Yuan period Jun bowl
A ceramic bowl is viewed from directly above. The multitoned blue glaze has a crazed and mottled finish, darker near the rim of the bowl, and lighter in the centre. The rim itself is yellow. A off-centre patch of purple and red interrupts the blue finish.
Top view
A ceramic bowl is viewed from one side. The glaze has a crazed and mottled finish, varying from yellow at the rim of the bowl to blue below.
Side view

Jun ware (Chinese: 鈞窯; Wade–Giles: Chün) is a type of Chinese celadon. The use of straw ash in the glaze bestows its unique blue glaze suffused with white. The ware was created near Linru County in the province of Henan at the Jun kilns of Yuzhou City during the Northern Song dynasty (960–1126) to the Jin dynasty (1115–1234) and Yuan dynasty (1271–1368).
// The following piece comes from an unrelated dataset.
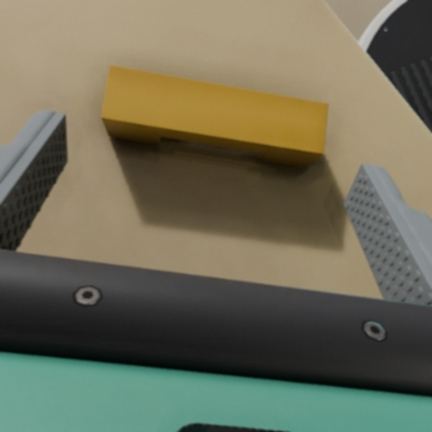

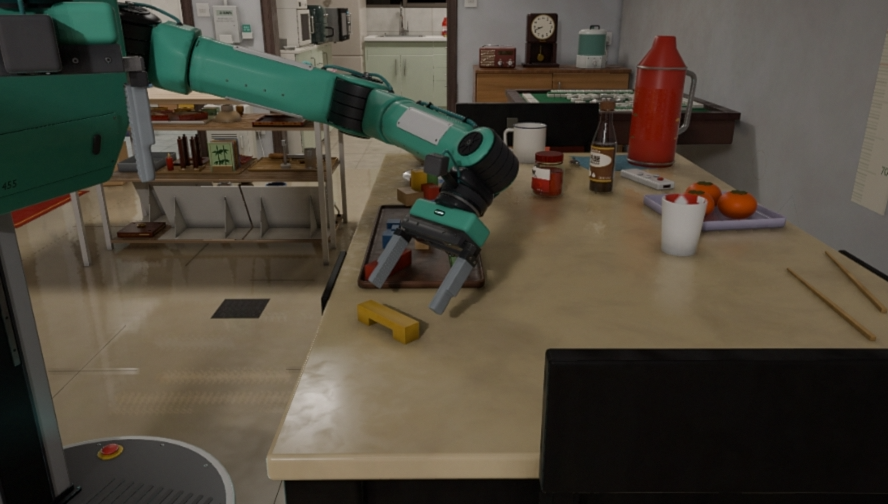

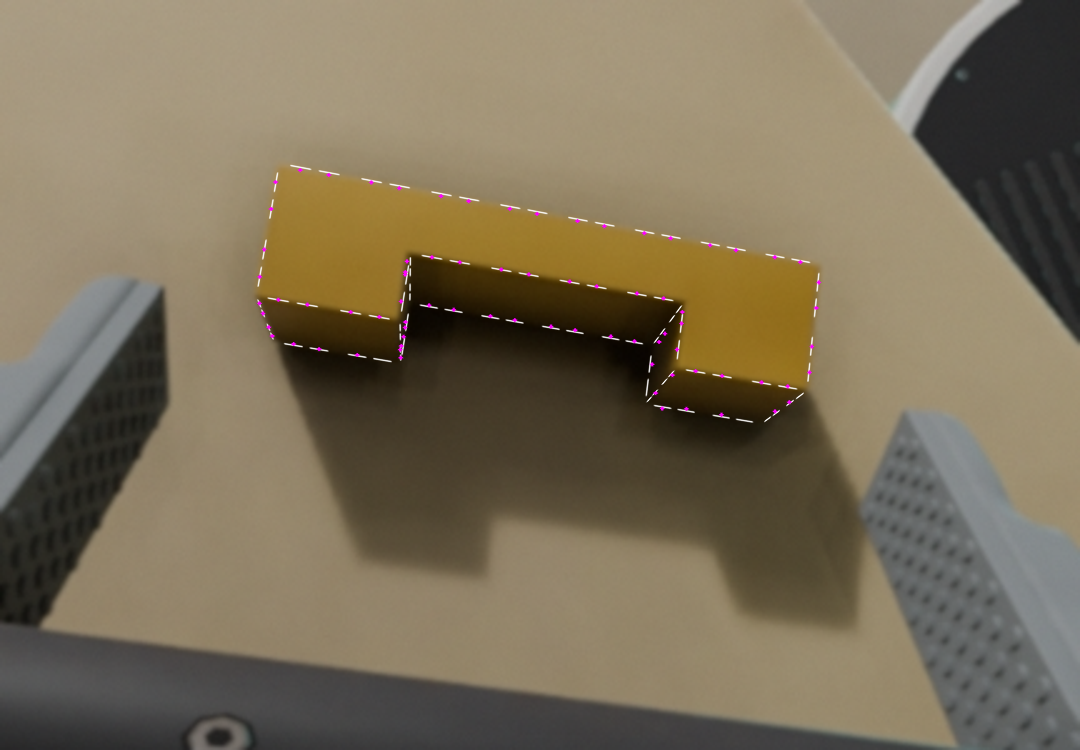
The Chinese character for Jun became incorporated in local place names only as late as 1368. There is no mention of the kilns of Jun ware in written sources from the Song to Yuan dynasties. A black ware with spots was produced at the Xiaobai Valley in the Tang dynasty and can be considered the precursor of Jun ware. Jun celadon closely resembles Jun official celadon with its multiple layers of blue glaze. The kiln sites of both wares were geographically near one another as well. The Jun glaze included blue-gray, sky-blue, moon-white, red and purple, the most prized have crimson or purple splashes. Varying the temperature of the kilns changed color tints, a technique known as yaobian. The foot of the later period ware is usually unglazed and brown; the rim of bowls can also be brown or greenish where the glaze is thinner. Song period examples display a careful finishing with glaze inside the foot. Naturally Song shapes are crisp and thinner than later Jin and Yuan examples. There is a great variety of shapes such as bowls, dishes and flowerpots. Narcissus bowls were often numbered and whose refinement suggests a connection with Jun official ware. Other extant examples of Jun ware display inscriptions on their bases that resemble other palace wares of the period. The numbers from one to ten are perhaps indications of size. The ware experiences a fall in quality into the Jin period. Later, in the Yuan dynasty, Jun ware production spread to other kiln sites in Henan, Hebei and Shanxi provinces, although Yuzhou City was the prime area for Jun ware production. Investigations of Jun ware kiln sites began in 1951 under Chen Wanli of the Palace Museum. A hundred kiln sites were subsequently discovered. A major report appeared in the journal Historical Relic in 1964.